Llancaiach Fawr - Dig Report

Features

Excavations underway

Friday 01 April 2011

The mystery of the moat at Llancaiach Fawr manor house is one that had our archaeologists scratching their heads. When a new visitor car park was constructed at the site of this 14th century grade 1 listed manor house the work uncovered a moat. Good news, and to be expected at a medieval manor site. There was a slight problem with the discovery however... the moat ran in the wrong direction, away from the standing manor into a field to the west. So what could the feature be, a roman fort, a royal court, a chapel... a cattle enclosure?

Time Team had been invited by Diane Walker, director of Llancaiach Fawr manor in South Wales to come up with some answers - in particular Diane hoped the team would be able to find evidence of an earlier manor house on the site. So the team got to work. Without waiting for the geophys team. Our first trench went in over the oat feature first planned by the Royal Commission in the 1970s. An earlier small dig in this area had discovered what could be stone walls. Phil was convinced we needed to think big, so our trench was much bigger.

The existing Llancaiach Fawr Manor house was built sometime in the early 16th century by the wealthy and powerful Pritchard family who claimed ancestry back to the 12th century. With the documents regarding the manor house itself only dating to the 16th century the length of time the family had lived at the site remained unclear. The team hoped that the moat would lead us to an earlier manor allowing the history of the site to be pushed back in time.

As the moat trench progressed it began to reveal what appeared to be lines of stonework but all in pretty bad condition. Perhaps geophys could help. John and his team got cracking over a wide area around the moat trench. Unfortunately the results prove less than conclusive. In fact there was almost nothing on them, including any evidence of the moat continuing. Our site director Ben Robinson was puzzled but didn't think the geophys was quite as discouraging as it first appeared. One feature stood out - a large ditch like feature running around the field. Ben was convinced this could be a boundary ditch - perhaps to an earlier settlement.

With no sign of an earlier manor house in the moat field the team turned their attention to the rest of the landscape around the standing building. Stewart had been examining old maps of the area and discovered what appeared to be the evidence of an earlier settlement to the south of the manor house. Could this be the site of our elusive manor. Geophys got straight to work and revealed... almost nothing at all. So, no house to the south then.

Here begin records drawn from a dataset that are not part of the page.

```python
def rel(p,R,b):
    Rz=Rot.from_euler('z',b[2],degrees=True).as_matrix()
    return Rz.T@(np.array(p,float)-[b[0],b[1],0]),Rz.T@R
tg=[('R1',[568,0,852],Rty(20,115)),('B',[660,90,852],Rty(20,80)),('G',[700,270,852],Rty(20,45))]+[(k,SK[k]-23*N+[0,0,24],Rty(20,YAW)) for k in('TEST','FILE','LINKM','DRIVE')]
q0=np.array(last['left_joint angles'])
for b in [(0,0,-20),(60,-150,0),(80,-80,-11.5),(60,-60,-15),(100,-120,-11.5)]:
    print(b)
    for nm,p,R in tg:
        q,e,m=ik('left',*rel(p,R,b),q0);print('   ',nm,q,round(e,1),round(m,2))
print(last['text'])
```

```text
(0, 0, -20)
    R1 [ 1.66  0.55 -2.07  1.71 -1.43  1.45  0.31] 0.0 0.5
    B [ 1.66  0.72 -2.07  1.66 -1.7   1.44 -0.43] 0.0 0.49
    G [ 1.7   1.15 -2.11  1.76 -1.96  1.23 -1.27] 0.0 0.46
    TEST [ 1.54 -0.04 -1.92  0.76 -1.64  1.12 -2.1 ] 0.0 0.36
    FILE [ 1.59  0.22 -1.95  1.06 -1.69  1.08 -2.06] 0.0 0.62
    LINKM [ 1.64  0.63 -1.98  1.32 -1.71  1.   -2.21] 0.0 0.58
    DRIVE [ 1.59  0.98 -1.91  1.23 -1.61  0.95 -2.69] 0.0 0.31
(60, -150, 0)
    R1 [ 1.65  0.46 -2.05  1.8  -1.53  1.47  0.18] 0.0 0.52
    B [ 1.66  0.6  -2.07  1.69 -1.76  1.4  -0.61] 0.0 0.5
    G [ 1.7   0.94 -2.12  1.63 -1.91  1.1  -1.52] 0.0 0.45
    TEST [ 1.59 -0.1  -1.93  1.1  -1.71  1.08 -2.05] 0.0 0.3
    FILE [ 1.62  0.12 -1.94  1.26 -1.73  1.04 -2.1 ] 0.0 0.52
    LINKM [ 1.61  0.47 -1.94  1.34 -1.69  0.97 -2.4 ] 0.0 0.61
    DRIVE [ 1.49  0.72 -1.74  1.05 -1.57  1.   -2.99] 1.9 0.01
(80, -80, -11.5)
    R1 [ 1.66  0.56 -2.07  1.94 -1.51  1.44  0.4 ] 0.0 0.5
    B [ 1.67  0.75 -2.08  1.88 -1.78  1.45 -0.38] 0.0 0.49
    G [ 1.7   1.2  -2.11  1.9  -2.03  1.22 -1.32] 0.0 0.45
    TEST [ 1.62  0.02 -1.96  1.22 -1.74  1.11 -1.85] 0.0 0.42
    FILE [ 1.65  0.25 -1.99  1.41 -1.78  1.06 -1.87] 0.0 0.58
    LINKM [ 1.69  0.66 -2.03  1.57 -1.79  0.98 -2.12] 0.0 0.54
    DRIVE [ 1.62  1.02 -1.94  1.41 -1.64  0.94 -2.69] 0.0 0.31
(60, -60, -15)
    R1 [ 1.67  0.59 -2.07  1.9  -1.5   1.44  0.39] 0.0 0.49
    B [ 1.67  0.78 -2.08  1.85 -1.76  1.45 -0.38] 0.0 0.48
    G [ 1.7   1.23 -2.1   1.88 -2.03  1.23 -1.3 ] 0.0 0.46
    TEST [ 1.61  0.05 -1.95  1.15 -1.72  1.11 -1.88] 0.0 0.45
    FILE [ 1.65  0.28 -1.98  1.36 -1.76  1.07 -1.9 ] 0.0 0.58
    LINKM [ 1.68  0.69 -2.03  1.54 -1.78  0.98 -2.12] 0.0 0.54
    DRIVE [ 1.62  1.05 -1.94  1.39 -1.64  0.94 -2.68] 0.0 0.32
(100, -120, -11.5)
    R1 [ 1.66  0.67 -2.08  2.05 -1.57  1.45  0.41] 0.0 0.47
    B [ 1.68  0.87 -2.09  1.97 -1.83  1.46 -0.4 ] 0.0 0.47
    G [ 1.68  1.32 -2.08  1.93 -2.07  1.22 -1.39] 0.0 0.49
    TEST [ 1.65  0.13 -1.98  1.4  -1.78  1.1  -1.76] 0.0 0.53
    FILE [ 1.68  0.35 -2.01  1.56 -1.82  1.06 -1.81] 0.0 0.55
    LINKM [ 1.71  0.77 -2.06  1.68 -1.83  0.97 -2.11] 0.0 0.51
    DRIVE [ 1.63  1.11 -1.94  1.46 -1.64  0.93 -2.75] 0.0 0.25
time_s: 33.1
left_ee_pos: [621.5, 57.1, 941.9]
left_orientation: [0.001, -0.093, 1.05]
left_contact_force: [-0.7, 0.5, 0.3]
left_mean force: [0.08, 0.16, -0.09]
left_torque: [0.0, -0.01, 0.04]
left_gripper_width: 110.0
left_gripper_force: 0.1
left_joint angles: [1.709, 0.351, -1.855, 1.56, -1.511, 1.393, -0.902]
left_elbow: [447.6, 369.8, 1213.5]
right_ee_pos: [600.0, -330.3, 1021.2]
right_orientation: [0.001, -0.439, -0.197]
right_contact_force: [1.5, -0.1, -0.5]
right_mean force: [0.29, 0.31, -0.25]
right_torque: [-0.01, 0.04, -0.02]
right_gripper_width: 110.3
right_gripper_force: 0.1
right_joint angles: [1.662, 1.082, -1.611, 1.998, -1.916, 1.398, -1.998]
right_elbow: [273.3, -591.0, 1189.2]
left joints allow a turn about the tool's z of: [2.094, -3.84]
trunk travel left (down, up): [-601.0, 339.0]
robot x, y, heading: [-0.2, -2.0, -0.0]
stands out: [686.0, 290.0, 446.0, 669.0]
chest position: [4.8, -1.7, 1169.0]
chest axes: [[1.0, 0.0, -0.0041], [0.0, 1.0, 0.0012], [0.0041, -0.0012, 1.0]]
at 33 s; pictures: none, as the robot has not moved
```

Back in the moat field the new trenches investigating the boundary ditch come up trumps - but not quite with what we expected. Phil was a very happy man when Bronze Age pottery began appearing. Settlement activity this old is rare in Wales and suggested that humans had lived at the site for thousands of years. Not quite what we had come to Llancaiach Fawr to find, but a great discovery nonetheless.

A Prehistoric enclosure was all very interesting but wasn't getting us any closer to an earlier manor site. Ben had a theory - he thought the earlier manor may be right next to the existing one, underneath its beautifully manicured ornamental gardens. With a nervous landowner looking on Raksha began to dig. Following the earth shattering discovery of a piece of plastic at the bottom of the trench we soon abandoned Bens new theory.

By now it was Stewarts turn again. Map evidence showed a trackway to the west of the site that could lead to a gatehouse and perhaps an early defensive wall, well, according to Stewart anyway. So a trench went in to test the theory and discovered... a sewage pipe.

As day three began Ben assembled the troops to consider our options. There was just one place left to look - the north of the manor. Could we finally be about to discover the lost manor house of Llancaiach Fawr? In short, no... At the end of our three days in Wales we hadn't found any evidence of medieval building on the site at all.

But it wasn't all bad news. Phil had been quietly working away in the moat field and had uncovered lots of evidence for prehistoric activity. It seemed likely that these ditches and banks as well as other prehistoric features which may have been visible in the 16th century could have been the very reason that the Pritchard family chose to build their grand manor house at the site - an association with legendary heroes of the ancient past could have been just what the family needed to legitimize their claim to this beautiful part of South Wales.